水魘獸一時不查,一根粗壯的地刺,從下往上捅穿了它的又一隻觸手。
兩隻觸手一斷,水魘獸的攻擊力頓時下降了許多。它開始掙扎着,使勁在往湖底下潛去。
兩人徹底擊潰了水魘獸的防禦,現在它的戰鬥下降的厲害,眼看打不過就試圖要逃跑了。
陳言宴繼續追擊,捏開一道“震”字符籙。
半空中,忽然風雲變色,一道紫色的天雷,轟隆隆地翻滾着,從半空將空氣劈爲兩斷,垂直向下,劈中了水魘獸的頭頂,發出了一聲崩裂似的巨響。
“轟隆!”
水魘獸龐大的身軀整個都抖了一抖。像是瞬間麻痹,它的觸手形成一種怪異的姿勢,忽然不自然地反弓起來,抽搐了一陣。

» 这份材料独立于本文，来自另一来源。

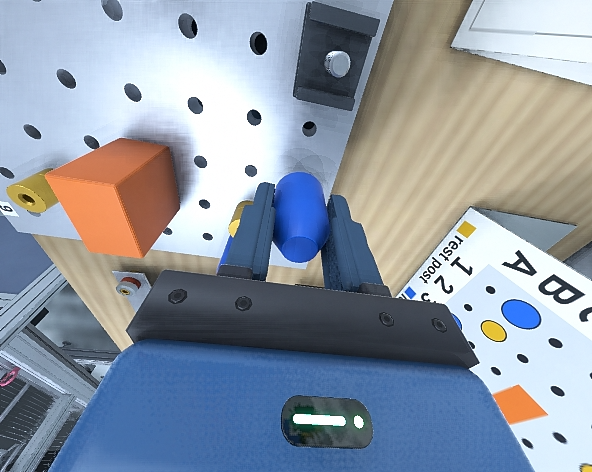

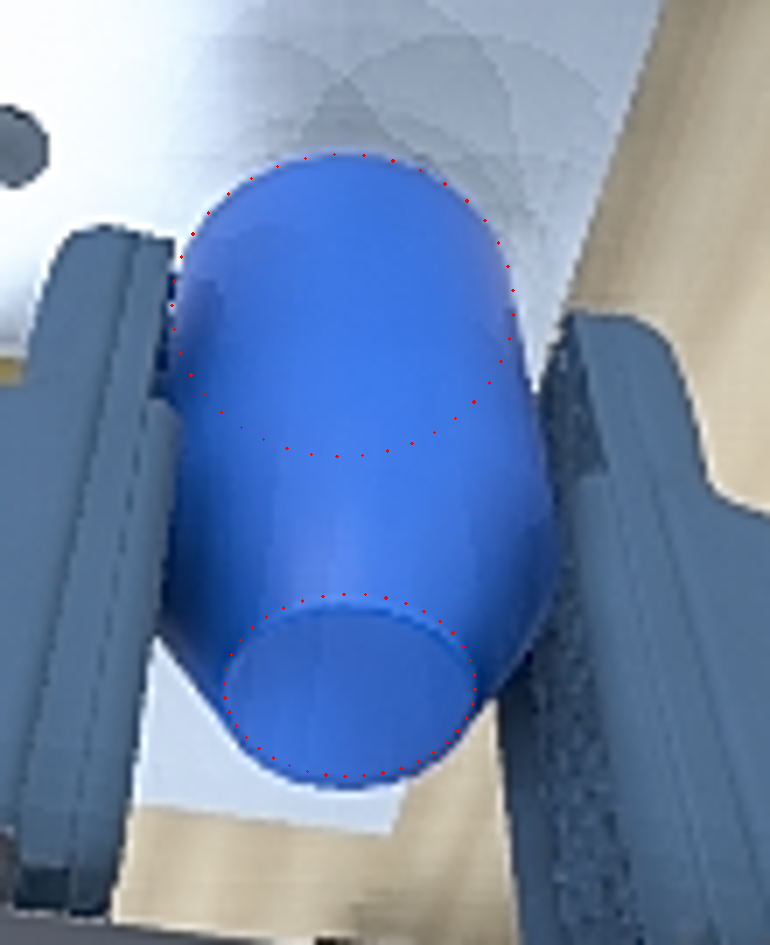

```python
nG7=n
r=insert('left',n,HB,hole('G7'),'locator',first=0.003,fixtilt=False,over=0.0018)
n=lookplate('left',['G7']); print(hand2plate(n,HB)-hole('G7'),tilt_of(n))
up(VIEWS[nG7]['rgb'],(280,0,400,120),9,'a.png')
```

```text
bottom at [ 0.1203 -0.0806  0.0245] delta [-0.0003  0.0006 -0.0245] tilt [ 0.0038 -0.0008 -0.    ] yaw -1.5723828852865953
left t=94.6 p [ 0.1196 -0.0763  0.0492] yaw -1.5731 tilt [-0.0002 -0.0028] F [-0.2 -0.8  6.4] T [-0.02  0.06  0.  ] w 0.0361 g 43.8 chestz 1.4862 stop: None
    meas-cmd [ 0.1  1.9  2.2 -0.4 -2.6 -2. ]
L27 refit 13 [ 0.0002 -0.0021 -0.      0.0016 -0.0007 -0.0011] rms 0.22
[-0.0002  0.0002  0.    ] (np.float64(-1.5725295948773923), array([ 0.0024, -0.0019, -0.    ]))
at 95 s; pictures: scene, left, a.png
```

與此同時,雪鹿又默默地幫了陳言宴一把,在水魘獸逃離的路線上,又結成了厚厚的堅冰。
陳言宴看着水魘獸已經受傷嚴重了,可是就差要害之處沒有受到攻擊了。她目光瞥到那條自己丟在冰面上的氣泡魚,忽然想到它體內還有毒素留存,靈機一動。?